Vídeo dissemina teorias conspiratórias sobre a pandemia
“Vigilância e servidão” culpa o “sistema” e o “estado”, mas sem dar nome aos bois
A pandemia é uma farsa a serviço dos governos mundiais. Basicamente, essa é a ideia do documentário “Vigilância e servidão: o legado da covardia pandêmica”, produzido pela editora Casando o Verbo. O aplicativo Eu Fiscalizo, da Fundação Oswaldo Cruz, enviou-nos o vídeo para checagem.
Trata-se de uma narrativa de cerca de dez minutos, na qual um locutor com forte sotaque do sul do país discorre sobre a pandemia da Covid-19. Sua fala é ilustrada por imagens de cidades vazias, líderes mundiais, pensadores e cenas de ficção que criam um fio-condutor para a narrativa.
Não se pode dizer que haja uma única informação falsa no vídeo, pois ele faz afirmações genéricas sobre a pandemia, deixando tudo no nível da sugestão, sem apresentar provas. A culpa pelos males trazidos pela Covid-19 é colocada sobre o “sistema” e o “estado”. Ambos estariam a serviço dos grandes detentores do poder e do capital. De outro lado, a narrativa sugere que apenas os trabalhadores que se arriscam para ganhar a vida são verdadeiramente livres.

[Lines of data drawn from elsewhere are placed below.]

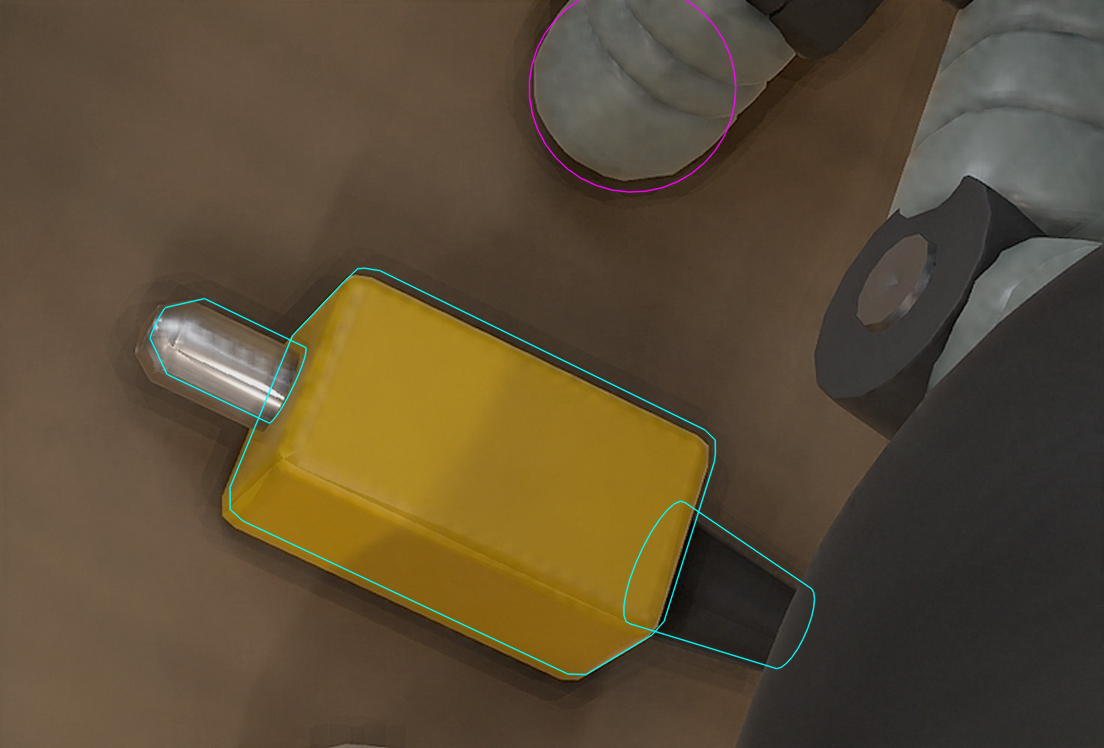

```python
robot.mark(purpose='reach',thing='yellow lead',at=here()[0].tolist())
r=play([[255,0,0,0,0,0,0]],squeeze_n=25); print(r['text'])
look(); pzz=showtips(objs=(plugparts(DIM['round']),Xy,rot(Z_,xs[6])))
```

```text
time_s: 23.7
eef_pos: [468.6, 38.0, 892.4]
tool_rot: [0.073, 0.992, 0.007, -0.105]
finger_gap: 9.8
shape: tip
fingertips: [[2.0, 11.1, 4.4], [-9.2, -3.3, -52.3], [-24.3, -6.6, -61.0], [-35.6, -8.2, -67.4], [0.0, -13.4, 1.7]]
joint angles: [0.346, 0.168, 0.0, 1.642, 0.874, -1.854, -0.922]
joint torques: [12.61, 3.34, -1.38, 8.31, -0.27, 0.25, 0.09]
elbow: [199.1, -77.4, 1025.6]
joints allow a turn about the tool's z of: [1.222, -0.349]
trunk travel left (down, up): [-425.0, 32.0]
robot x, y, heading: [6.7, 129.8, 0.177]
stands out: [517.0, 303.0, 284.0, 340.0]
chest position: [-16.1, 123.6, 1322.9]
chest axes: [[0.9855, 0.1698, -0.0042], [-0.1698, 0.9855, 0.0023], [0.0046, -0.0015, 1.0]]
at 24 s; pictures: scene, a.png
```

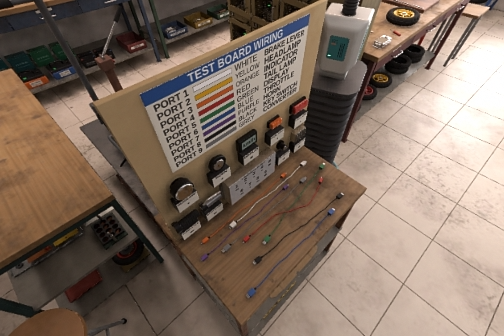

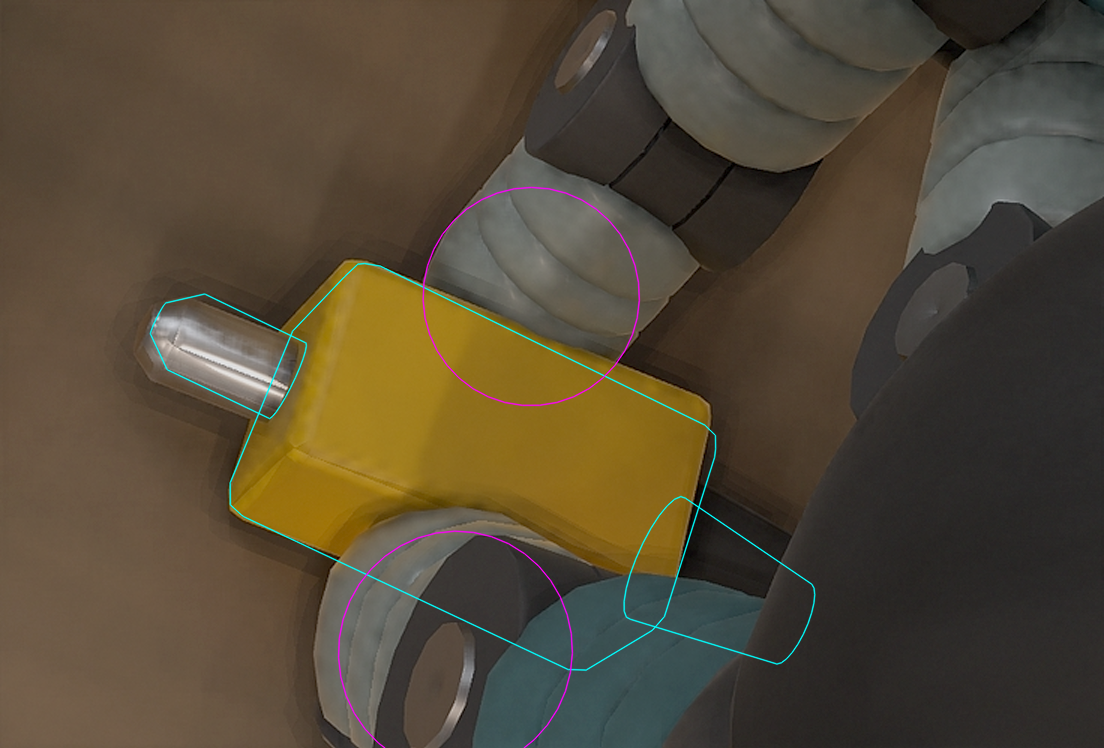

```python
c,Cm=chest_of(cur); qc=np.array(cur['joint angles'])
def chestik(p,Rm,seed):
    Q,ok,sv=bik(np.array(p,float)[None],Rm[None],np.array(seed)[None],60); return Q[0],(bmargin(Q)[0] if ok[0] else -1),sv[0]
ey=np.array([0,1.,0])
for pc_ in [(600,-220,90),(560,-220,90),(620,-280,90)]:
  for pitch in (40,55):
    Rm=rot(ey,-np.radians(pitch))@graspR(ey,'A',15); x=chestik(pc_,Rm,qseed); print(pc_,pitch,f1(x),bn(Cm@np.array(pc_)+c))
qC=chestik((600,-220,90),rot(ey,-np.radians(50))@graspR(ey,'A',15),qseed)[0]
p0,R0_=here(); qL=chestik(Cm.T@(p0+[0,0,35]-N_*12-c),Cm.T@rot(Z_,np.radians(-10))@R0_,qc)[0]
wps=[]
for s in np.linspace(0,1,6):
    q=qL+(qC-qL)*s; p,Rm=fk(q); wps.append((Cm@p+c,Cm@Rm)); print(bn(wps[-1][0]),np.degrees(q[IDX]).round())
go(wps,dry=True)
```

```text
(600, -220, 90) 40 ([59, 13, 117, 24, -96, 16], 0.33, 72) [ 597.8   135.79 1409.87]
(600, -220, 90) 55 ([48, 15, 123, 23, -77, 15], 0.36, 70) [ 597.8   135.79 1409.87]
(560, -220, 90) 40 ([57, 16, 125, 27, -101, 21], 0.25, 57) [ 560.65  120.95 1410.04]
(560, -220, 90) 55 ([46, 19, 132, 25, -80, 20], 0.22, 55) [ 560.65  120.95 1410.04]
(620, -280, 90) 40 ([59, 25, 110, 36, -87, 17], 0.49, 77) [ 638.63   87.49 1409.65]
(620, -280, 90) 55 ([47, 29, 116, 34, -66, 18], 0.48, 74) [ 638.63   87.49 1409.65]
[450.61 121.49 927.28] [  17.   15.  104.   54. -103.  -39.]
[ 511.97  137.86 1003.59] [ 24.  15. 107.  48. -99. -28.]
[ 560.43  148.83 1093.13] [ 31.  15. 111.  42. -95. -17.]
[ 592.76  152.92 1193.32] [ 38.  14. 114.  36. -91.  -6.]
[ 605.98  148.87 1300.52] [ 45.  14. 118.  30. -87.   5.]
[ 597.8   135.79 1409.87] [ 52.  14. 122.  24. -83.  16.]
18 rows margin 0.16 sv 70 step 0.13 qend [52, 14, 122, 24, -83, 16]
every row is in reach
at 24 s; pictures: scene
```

Tudo isso é costurado por frases grandiloquentes mas vazias, como esta: “Se o objetivo desses tempos de pandemia for aumentar nosso amor à servidão, então estão alcançando esse objetivo”.

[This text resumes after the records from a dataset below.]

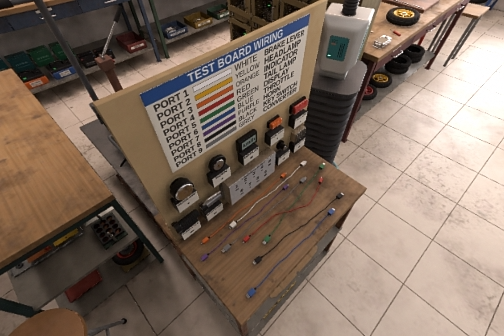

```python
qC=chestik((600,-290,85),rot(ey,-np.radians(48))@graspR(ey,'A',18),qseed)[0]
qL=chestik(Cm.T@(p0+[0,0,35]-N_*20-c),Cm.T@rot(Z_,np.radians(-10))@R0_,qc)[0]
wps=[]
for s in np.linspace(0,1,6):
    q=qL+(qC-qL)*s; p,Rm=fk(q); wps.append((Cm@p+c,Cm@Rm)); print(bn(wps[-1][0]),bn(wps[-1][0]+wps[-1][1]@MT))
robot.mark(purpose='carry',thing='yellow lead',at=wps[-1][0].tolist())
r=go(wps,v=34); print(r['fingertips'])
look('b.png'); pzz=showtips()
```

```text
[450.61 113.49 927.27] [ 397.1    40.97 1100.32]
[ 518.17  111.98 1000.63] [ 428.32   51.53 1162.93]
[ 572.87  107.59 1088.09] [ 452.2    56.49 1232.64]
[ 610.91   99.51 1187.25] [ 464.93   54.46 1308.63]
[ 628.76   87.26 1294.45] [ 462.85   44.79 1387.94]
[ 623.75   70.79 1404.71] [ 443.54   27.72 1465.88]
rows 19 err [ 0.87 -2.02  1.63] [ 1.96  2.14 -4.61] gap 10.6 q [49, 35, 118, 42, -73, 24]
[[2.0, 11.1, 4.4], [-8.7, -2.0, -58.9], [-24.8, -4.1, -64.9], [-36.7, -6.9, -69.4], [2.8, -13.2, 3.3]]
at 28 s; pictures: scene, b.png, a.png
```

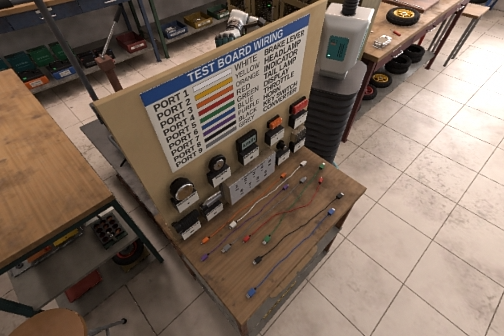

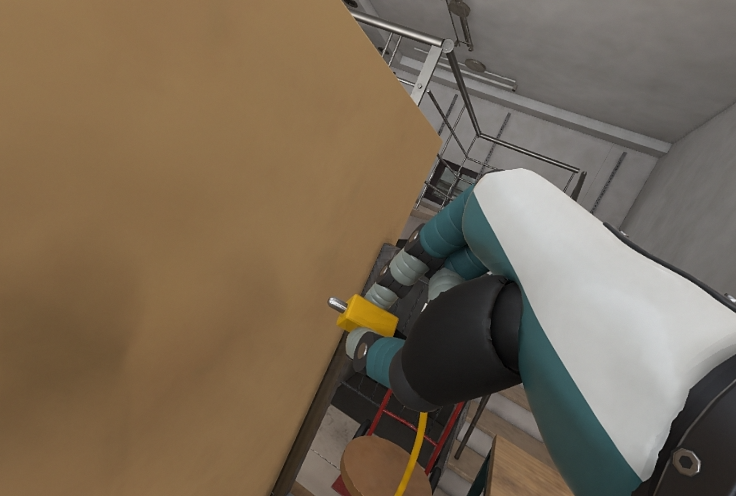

Conspiração – O tom da narrativa é fortemente marcado pelas teorias conspiratórias que vêm ganhando força nos últimos anos, e que atribuem os males da humanidade a forças ocultas que nunca são diretamente nomeadas. O método é sugerir, por meio das imagens, em vez de nomear. Por exemplo, ao falar sobre a suposta “palhaçada” do número de mortos na pandemia, a imagem mostrada no vídeo é a do diretor-geral da Organização Mundial da Saúde, Tedros Adhanom.
O vídeo está recheado de citações e referências a grandes pensadores e filósofos, como o dramaturgo alemão Bertold Brecht (1898-1956), o escritor inglês Aldous Huxley (1894-1963) e o filósofo sul-coreano Byung-Chul Han (1959- ). Obras como os romances distópicos 1984, de George Orwell, e Fahrenheit 451, de Ray Bradbury, também são citadas. Toda essa erudição é chamada para criar uma nuvem de fumaça, já que a ideia básica, bastante rasa, é que o mundo está sendo dominado pelos poderosos e o povo é quem paga a conta.

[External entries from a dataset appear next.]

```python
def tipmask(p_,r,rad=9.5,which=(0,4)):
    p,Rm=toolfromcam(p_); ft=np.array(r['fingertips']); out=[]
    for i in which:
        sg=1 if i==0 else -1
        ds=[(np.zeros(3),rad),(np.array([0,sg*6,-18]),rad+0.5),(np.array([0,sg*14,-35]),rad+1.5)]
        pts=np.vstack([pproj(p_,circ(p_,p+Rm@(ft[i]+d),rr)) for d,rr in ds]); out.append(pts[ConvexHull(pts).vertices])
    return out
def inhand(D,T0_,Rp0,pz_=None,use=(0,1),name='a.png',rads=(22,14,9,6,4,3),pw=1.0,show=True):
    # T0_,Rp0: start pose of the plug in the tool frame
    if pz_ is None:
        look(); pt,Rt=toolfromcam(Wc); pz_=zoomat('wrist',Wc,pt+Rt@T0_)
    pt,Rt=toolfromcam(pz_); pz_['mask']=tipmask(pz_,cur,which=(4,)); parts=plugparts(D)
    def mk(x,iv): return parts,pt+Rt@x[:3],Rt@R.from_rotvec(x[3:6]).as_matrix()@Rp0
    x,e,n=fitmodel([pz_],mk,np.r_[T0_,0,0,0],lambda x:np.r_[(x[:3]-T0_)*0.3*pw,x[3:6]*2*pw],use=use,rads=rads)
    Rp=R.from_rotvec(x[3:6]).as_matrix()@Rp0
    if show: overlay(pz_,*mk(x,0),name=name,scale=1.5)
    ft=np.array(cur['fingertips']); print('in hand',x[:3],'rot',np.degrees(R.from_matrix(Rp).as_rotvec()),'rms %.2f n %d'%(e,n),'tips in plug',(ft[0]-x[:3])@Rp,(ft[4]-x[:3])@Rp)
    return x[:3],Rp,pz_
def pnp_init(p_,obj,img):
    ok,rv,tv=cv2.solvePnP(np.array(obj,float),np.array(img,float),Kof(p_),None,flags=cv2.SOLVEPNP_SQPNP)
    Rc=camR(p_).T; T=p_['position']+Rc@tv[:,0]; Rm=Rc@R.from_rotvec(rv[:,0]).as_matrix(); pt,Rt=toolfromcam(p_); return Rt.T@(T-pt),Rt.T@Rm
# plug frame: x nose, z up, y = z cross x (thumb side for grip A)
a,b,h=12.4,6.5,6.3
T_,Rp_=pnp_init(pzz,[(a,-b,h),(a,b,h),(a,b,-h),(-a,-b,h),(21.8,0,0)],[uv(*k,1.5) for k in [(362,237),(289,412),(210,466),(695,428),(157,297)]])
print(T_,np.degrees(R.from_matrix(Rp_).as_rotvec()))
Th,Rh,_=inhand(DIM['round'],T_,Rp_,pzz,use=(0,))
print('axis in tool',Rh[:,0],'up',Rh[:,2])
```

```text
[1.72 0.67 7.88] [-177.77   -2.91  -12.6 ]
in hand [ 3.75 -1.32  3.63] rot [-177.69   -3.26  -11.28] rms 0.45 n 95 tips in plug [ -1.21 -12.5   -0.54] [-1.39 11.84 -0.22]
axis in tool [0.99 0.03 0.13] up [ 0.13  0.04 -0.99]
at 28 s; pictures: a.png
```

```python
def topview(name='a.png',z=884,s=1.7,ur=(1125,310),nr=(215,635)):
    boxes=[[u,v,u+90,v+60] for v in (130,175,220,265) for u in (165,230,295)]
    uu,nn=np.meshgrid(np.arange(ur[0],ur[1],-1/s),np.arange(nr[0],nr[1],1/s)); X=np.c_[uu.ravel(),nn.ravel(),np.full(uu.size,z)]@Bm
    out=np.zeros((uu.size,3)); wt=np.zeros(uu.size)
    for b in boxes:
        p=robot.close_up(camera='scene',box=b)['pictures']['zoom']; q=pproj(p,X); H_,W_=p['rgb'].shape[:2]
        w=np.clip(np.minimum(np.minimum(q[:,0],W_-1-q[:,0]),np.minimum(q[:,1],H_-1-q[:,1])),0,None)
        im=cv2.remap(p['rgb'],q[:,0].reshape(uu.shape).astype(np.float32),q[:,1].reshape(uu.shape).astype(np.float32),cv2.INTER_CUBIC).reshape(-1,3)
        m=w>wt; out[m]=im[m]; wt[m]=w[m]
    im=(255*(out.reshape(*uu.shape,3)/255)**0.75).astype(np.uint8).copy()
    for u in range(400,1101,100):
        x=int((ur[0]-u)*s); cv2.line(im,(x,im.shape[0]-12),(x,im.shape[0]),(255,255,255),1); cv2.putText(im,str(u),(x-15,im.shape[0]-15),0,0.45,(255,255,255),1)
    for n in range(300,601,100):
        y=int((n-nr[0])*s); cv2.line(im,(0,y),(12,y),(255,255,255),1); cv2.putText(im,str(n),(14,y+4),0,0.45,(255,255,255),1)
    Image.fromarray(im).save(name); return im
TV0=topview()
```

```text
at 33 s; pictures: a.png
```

Ao insistir nesse ponto, percebe-se o viés negacionista que marcou a pandemia desde o início no Brasil, quando defensores da “vida” se opunham aos defensores da “economia”. Ao menos nesse momento, fica clara a opção editorial que guia a narrativa do vídeo conspiratório. Ele está do lado dos pobres, pequenos comerciantes, “trabalhadores mais pobres, que precisam e continuaram a trabalhar, enquanto os ricos podem se refugiar em casas de férias”. O proletariado contra os ricos, mas sem Marx.
Piscando um olho ao populismo, o vídeo se coloca como “do contra”, em manobra retórica que busca catalisar simpatias e fomentar a confusão entre as pessoas. Sobre as mortes pela Covid-19, eis o veredicto: “Tudo um grande faz de conta, uma grande palhaçada”.
Narrativas com igual método são encontradas em outros supostos documentários – supostos porque um documentário deve se basear em fatos, não em suposições fantasiosas – que já checamos aqui. Plandemic, que foi retirado do Youtube após várias denúncias de falsidade, punha a culpa sobre as vacinas e os interesses da indústria farmacêutica americana. Sete Denúncias faz uma análise enviesada da pandemia, insinuando que ela serve aos propósitos de governos ditatoriais contra a liberdade individual.